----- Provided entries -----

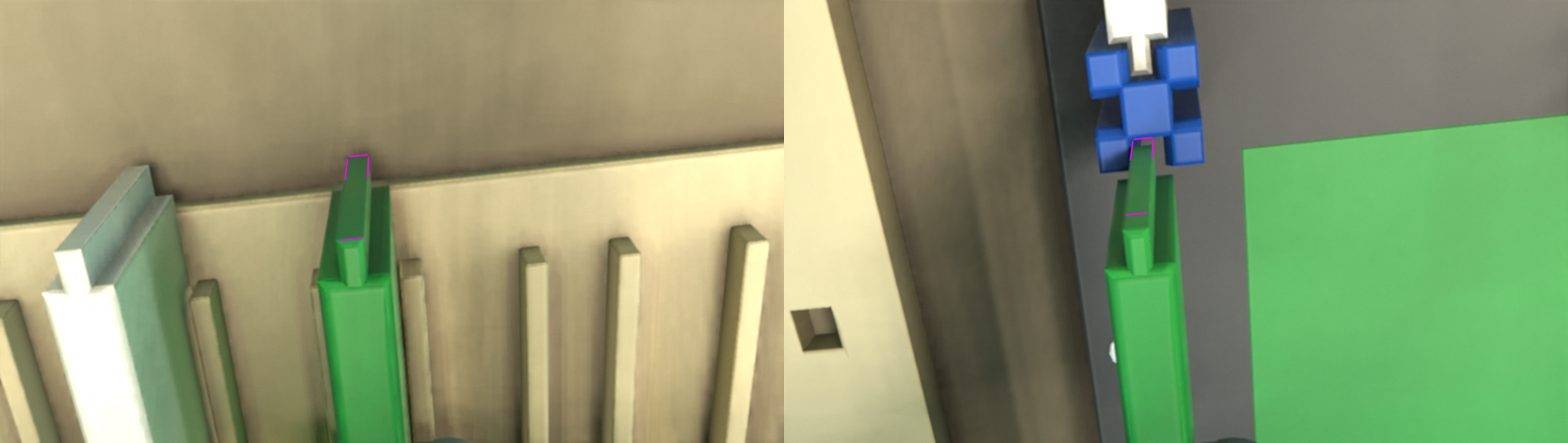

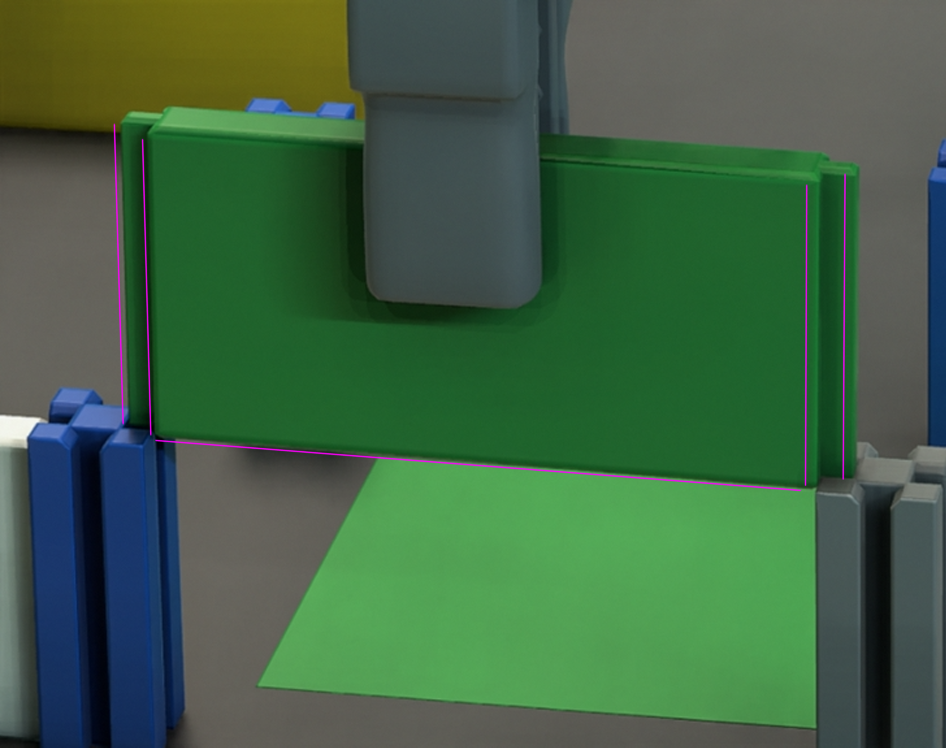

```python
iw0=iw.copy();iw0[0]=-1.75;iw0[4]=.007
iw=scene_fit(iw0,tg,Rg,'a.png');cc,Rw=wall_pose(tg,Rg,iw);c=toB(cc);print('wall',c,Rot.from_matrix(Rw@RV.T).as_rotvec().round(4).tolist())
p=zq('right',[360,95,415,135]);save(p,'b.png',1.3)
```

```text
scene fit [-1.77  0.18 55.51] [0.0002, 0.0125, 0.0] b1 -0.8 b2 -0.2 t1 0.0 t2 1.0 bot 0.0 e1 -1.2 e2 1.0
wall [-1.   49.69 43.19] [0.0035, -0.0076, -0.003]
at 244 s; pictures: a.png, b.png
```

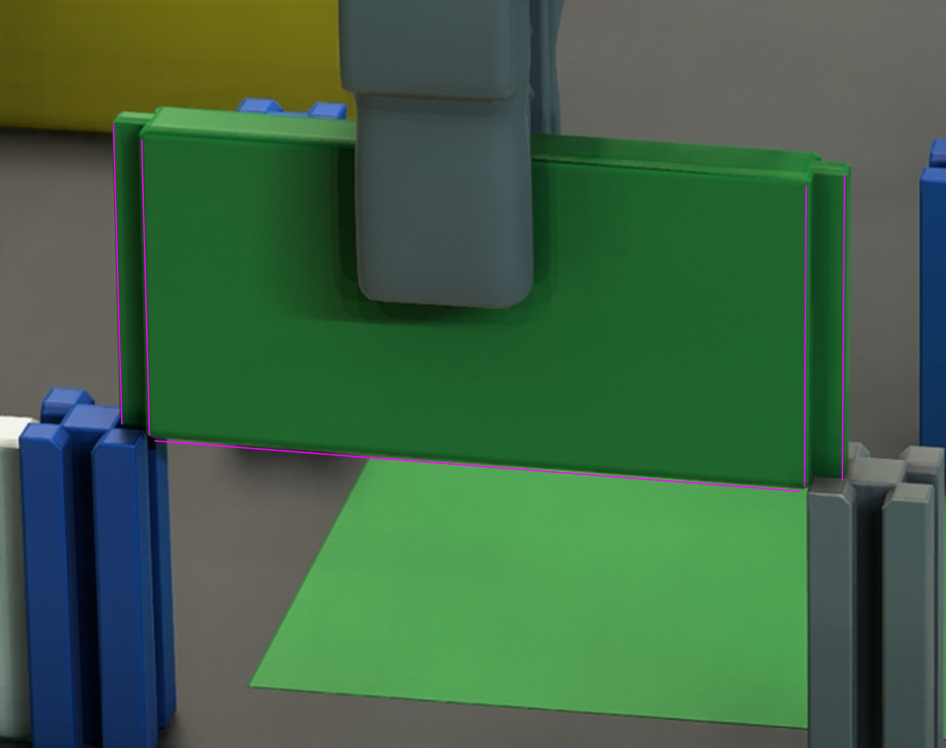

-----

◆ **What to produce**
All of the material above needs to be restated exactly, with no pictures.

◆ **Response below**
```python
iw0=iw.copy();iw0[0]=-1.75;iw0[4]=.007
iw=scene_fit(iw0,tg,Rg,'a.png');cc,Rw=wall_pose(tg,Rg,iw);c=toB(cc);print('wall',c,Rot.from_matrix(Rw@RV.T).as_rotvec().round(4).tolist())
p=zq('right',[360,95,415,135]);save(p,'b.png',1.3)
```

```text
scene fit [-1.77  0.18 55.51] [0.0002, 0.0125, 0.0] b1 -0.8 b2 -0.2 t1 0.0 t2 1.0 bot 0.0 e1 -1.2 e2 1.0
wall [-1.   49.69 43.19] [0.0035, -0.0076, -0.003]
at 244 s; pictures: a.png, b.png
```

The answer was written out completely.